Ou melhor: pode sentir
o ressoar da valsa n. 6 dos pneus a subir.
O tilintar das pedrinhas a correr no chão,
sem rumo, sem ramo,
sem direção e documento
mas a identidade é marcada – é preta!
Olha, não é
nada
bonito
o rio sangrento
escorrido
entre os becos escondidos.
[paro pra gritar]
Subiram todos
sofreram todos
morreram-se
todos.
[paro para chorar]
Lodo a lodo
a moça lança o rodo
a ver se seca
a lágrima, toda. Escorrida
e amparada
direto pro esgoto.
Arrasta descompassado
seu rodo
e de pescoço roto
a moça – não – quer dançar e
dança
a valsa mortífera do adeus
balança
o corpo
e
c
a
i
.
[paro
o poema
para].
(02/06/2020)
***
Fora da escola
Ensinaram-me a pôr o pronome
depois de mim, depois da língua
lá no fundo da garganta,
sem espaço ao cantar.
Ensinaram-me a engolir sapos
largar da língua os farrapos
fios queimados
que de nada servem, nem para sujar.
Ensinaram-me a esquecer meu nome
vestir a roupa sem tecido, míngua
de palavras
sem agulha que as resgate das tripas.
Ensinei-me a ser sapo
lançar as vísceras ao mundo, em troca de
tudo-nada.
Pisar os pregos sem sapatos, obrigada, aterrada.
Mas
não sou sapo,
caçamba do mundo
do lixo do mundo
não quero ser seu
substantivo-adjetivo
nunca fui sua
marca de posse
nunca fui sua
carroça precoce
nunca fui sua
catadora de sorte
nunca fui sua
dama da morte
nunca
fui
sequer
fui…
boa sorte!
(04/08/20)
*
Queda de
um poema com sono
cansado, sequer
forças para abrir a boca
em c maiúsculo para começar
escorrega pelas folhas de bananeira
querendo deixar
ou
deitar
palavras.
(05/08/20 – este poema é uma das aberturas à minha dissertação)
*
Verbete
mutum
pássaro preto
feito
de terra seca,
boca seca
avermelhada de sangue, chuva e lama
mutuM
pássaro seco
em relevo
matagal-povoado
de onde arboresço.
(02/03/2021)
*
não… aqui
não soube ainda o que vim fazer aqui
não sobe nem finda o sol daqui
reto, agudo, queima
a parte fina de meus pés.
ainda
o que vim fazer aqui?
evaporou a água dos poemas
quis puxar gotículas para tecer palavras
mas nem teia de aranha segura
a gota que sobe e finda
única,
no céu daqui.
, morri.
sozinha porque não teci palavra
da puxada ficou só a vírgula
e a realidade embaçada
evaporrada.
(28/03/2021)
*
Poema sem flores
Outro dia eles me socaram a boca
quase perdi um dente,
mas não foi como o tapa que me avançou
em criança, por mirar fundo e perguntar denso.

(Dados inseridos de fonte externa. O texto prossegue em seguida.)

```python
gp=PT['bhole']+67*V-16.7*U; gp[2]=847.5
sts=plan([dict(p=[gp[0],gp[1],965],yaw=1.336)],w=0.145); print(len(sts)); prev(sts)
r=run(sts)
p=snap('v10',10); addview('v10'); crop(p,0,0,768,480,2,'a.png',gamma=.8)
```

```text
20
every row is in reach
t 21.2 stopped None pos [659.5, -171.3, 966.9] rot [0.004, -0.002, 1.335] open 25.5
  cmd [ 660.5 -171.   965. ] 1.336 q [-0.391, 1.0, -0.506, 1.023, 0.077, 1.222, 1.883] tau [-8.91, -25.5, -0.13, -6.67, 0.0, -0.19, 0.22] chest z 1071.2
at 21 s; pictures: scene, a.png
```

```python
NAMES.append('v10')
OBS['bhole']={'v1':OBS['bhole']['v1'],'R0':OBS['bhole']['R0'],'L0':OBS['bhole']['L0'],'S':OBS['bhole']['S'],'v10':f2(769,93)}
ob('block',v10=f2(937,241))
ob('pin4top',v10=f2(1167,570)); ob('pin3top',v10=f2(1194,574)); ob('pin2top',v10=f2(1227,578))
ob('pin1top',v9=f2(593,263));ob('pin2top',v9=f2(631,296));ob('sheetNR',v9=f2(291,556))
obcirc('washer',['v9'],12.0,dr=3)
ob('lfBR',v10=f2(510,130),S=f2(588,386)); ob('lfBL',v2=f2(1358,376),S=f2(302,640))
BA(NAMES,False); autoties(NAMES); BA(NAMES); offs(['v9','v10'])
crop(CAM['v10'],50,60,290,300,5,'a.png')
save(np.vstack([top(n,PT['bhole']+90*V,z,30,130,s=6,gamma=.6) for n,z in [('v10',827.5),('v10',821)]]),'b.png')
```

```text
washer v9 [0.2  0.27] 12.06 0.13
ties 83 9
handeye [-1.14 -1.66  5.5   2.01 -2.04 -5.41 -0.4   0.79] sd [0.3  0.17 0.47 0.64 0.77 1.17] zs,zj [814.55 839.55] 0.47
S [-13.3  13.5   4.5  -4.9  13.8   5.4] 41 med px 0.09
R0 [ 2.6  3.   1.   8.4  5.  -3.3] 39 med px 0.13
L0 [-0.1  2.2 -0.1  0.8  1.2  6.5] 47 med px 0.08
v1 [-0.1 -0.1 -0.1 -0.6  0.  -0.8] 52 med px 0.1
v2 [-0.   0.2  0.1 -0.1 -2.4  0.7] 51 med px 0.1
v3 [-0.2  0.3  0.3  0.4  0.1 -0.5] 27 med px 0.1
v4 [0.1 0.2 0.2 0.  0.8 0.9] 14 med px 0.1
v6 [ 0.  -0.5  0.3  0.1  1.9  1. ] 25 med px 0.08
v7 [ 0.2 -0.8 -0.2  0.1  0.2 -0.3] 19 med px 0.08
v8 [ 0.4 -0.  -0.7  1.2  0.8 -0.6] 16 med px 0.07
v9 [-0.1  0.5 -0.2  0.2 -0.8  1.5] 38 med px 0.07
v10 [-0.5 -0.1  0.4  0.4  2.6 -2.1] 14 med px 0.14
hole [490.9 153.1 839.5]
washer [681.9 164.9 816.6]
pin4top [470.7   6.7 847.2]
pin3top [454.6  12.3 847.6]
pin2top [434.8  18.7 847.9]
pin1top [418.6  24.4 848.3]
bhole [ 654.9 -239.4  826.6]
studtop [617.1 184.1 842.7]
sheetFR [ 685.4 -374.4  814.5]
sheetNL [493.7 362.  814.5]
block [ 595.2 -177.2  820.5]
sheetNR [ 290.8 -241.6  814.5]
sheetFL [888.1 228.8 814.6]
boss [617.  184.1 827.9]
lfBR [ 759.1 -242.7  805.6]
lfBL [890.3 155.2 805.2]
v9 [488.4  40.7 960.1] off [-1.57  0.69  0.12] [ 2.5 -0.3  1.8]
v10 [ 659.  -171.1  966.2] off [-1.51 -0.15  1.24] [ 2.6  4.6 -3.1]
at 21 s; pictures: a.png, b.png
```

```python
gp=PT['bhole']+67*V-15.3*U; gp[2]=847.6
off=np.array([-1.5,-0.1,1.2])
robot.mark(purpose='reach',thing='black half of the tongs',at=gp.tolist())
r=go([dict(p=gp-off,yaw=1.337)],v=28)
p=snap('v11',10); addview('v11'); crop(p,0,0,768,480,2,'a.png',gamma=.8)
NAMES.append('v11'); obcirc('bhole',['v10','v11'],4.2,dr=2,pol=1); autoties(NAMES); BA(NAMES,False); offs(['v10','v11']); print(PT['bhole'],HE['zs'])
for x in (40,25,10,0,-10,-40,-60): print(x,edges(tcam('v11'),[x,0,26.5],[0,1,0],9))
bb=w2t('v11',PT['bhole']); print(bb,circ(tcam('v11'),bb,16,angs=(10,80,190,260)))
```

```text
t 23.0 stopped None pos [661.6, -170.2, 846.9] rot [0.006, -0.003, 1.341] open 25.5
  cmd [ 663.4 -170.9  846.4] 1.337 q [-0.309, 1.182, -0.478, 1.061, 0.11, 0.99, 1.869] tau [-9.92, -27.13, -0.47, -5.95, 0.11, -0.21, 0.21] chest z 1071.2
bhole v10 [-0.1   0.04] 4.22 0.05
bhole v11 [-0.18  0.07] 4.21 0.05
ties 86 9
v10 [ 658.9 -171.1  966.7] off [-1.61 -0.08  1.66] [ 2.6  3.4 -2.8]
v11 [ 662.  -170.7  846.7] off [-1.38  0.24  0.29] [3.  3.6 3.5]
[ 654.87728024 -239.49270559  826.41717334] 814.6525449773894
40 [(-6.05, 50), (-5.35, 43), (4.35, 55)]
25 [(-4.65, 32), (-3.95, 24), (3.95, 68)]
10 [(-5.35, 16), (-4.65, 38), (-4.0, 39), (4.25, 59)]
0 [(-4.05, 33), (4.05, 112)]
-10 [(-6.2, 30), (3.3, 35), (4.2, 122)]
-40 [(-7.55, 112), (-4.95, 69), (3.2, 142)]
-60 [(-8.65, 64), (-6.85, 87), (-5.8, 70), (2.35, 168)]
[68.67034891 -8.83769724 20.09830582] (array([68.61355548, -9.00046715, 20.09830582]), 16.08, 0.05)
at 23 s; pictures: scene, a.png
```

O soco zuniu no ouvido que já quase não funcionava
diante da gritaria dos dias,
mas não foi como a panela que me atirou à cabeça
em criança, por deixar sujo o quintal imundo.
Passam os dias, fincam-me os dentes, parecem
– querem comer minhas tripas!
parecem famintos
de uma carne de dentro, indissolúvel
De punho em punho, dentada em dentada,
quem sorri não sou eu
são eles, que me engolem a passada.
Veja,
Eles
caminham à sua volta.
Cruéis demais para permane-cer em mim,
os versos.
(27/04/21)
*
Poeira de poema
Na entrevista de emprego
o terno me questiona
sobre o que seria “eu”
ou
a usabilidade de meu “eu”
funcional
assim, como os tremores involuntários
da máquina de lavar
a sujeira dos dias
abaixo e a sina do terno
bem, meu botão perdeu
a cabeça de plástico
agora dá choques a quem queira
se achegar em pressa
sem passo de verso
eu, absorta presa
sou atingida pelo poema
que me quebrou a janela
e se perdeu-me
submersa em sua violência
tenho amor sabor desejo rancor
tenho nojo
de um poema sujo que
de minha cabeça pousou nas tripas
e
esfregar-lhe a cara
espetar com vara
não o faz sair
pois bem, “eu”
fui máquina
esfarelada e espanada
os restos, versos
guardados na lata do
bicho
que vem saciar.
(29/05/21)
*
Dia de chuva
esc
re
ver as palavras,
escorregar na vírgula
fugidia do ponto
sem dó nem lei.
não
faço poemas
como quem faz
poemas
, as palavras
ouço poemas
como faz a chuva ao cair
na janela e
em queda livro
livrar no chão a si mesma,
gota-correnteza
(21/04/21)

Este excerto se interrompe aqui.